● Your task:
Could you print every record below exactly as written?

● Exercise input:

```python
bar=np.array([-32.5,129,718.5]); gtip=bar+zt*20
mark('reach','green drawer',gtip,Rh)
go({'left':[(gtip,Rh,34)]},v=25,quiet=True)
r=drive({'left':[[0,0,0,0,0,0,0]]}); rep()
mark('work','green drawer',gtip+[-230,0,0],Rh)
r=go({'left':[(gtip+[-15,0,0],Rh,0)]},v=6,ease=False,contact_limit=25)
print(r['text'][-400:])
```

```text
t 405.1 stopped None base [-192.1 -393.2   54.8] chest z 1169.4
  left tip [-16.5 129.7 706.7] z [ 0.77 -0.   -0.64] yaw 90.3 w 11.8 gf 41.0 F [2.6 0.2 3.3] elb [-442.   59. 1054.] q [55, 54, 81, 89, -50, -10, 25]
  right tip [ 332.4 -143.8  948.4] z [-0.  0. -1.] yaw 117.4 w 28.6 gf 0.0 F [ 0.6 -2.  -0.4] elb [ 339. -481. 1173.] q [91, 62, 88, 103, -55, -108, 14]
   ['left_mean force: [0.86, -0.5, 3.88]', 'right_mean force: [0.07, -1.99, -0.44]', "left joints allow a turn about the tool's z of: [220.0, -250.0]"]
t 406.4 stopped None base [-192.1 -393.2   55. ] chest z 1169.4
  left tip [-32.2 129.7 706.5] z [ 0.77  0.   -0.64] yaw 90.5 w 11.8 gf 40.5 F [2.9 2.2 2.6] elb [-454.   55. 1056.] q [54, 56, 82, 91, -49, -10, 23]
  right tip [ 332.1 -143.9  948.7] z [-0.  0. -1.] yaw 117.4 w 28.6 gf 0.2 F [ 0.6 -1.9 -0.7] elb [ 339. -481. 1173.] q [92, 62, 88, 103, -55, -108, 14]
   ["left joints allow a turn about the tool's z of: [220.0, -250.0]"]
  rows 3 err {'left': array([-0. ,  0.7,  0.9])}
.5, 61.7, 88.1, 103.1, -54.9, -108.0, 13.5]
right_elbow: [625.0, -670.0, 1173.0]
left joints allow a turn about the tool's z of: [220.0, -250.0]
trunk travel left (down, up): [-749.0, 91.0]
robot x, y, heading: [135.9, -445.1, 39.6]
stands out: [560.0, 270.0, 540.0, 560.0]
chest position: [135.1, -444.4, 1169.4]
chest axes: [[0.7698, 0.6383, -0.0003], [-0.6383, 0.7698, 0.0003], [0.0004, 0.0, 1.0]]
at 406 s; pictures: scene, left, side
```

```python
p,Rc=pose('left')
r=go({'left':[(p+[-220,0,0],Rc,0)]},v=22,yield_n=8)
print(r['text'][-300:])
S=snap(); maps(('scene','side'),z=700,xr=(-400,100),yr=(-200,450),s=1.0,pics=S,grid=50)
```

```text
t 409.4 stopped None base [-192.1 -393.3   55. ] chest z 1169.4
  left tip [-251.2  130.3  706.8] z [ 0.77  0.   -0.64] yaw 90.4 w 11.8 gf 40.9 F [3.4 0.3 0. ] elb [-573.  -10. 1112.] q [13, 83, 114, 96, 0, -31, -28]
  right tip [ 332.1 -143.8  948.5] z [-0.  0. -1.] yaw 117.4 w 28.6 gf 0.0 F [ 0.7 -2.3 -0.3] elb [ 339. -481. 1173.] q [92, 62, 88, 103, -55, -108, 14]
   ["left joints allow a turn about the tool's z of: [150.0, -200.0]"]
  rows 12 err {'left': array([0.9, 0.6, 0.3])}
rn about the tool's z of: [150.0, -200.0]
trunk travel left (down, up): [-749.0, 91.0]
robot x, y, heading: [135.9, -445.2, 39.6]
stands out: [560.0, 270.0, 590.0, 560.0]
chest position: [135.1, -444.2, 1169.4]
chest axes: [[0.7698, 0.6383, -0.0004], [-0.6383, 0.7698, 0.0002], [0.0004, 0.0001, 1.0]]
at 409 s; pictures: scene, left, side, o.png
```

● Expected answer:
```python
bar=np.array([-32.5,129,718.5]); gtip=bar+zt*20
mark('reach','green drawer',gtip,Rh)
go({'left':[(gtip,Rh,34)]},v=25,quiet=True)
r=drive({'left':[[0,0,0,0,0,0,0]]}); rep()
mark('work','green drawer',gtip+[-230,0,0],Rh)
r=go({'left':[(gtip+[-15,0,0],Rh,0)]},v=6,ease=False,contact_limit=25)
print(r['text'][-400:])
```

```text
t 405.1 stopped None base [-192.1 -393.2   54.8] chest z 1169.4
  left tip [-16.5 129.7 706.7] z [ 0.77 -0.   -0.64] yaw 90.3 w 11.8 gf 41.0 F [2.6 0.2 3.3] elb [-442.   59. 1054.] q [55, 54, 81, 89, -50, -10, 25]
  right tip [ 332.4 -143.8  948.4] z [-0.  0. -1.] yaw 117.4 w 28.6 gf 0.0 F [ 0.6 -2.  -0.4] elb [ 339. -481. 1173.] q [91, 62, 88, 103, -55, -108, 14]
   ['left_mean force: [0.86, -0.5, 3.88]', 'right_mean force: [0.07, -1.99, -0.44]', "left joints allow a turn about the tool's z of: [220.0, -250.0]"]
t 406.4 stopped None base [-192.1 -393.2   55. ] chest z 1169.4
  left tip [-32.2 129.7 706.5] z [ 0.77  0.   -0.64] yaw 90.5 w 11.8 gf 40.5 F [2.9 2.2 2.6] elb [-454.   55. 1056.] q [54, 56, 82, 91, -49, -10, 23]
  right tip [ 332.1 -143.9  948.7] z [-0.  0. -1.] yaw 117.4 w 28.6 gf 0.2 F [ 0.6 -1.9 -0.7] elb [ 339. -481. 1173.] q [92, 62, 88, 103, -55, -108, 14]
   ["left joints allow a turn about the tool's z of: [220.0, -250.0]"]
  rows 3 err {'left': array([-0. ,  0.7,  0.9])}
.5, 61.7, 88.1, 103.1, -54.9, -108.0, 13.5]
right_elbow: [625.0, -670.0, 1173.0]
left joints allow a turn about the tool's z of: [220.0, -250.0]
trunk travel left (down, up): [-749.0, 91.0]
robot x, y, heading: [135.9, -445.1, 39.6]
stands out: [560.0, 270.0, 540.0, 560.0]
chest position: [135.1, -444.4, 1169.4]
chest axes: [[0.7698, 0.6383, -0.0003], [-0.6383, 0.7698, 0.0003], [0.0004, 0.0, 1.0]]
at 406 s; pictures: scene, left, side
```

```python
p,Rc=pose('left')
r=go({'left':[(p+[-220,0,0],Rc,0)]},v=22,yield_n=8)
print(r['text'][-300:])
S=snap(); maps(('scene','side'),z=700,xr=(-400,100),yr=(-200,450),s=1.0,pics=S,grid=50)
```

```text
t 409.4 stopped None base [-192.1 -393.3   55. ] chest z 1169.4
  left tip [-251.2  130.3  706.8] z [ 0.77  0.   -0.64] yaw 90.4 w 11.8 gf 40.9 F [3.4 0.3 0. ] elb [-573.  -10. 1112.] q [13, 83, 114, 96, 0, -31, -28]
  right tip [ 332.1 -143.8  948.5] z [-0.  0. -1.] yaw 117.4 w 28.6 gf 0.0 F [ 0.7 -2.3 -0.3] elb [ 339. -481. 1173.] q [92, 62, 88, 103, -55, -108, 14]
   ["left joints allow a turn about the tool's z of: [150.0, -200.0]"]
  rows 12 err {'left': array([0.9, 0.6, 0.3])}
rn about the tool's z of: [150.0, -200.0]
trunk travel left (down, up): [-749.0, 91.0]
robot x, y, heading: [135.9, -445.2, 39.6]
stands out: [560.0, 270.0, 590.0, 560.0]
chest position: [135.1, -444.2, 1169.4]
chest axes: [[0.7698, 0.6383, -0.0004], [-0.6383, 0.7698, 0.0002], [0.0004, 0.0001, 1.0]]
at 409 s; pictures: scene, left, side, o.png
```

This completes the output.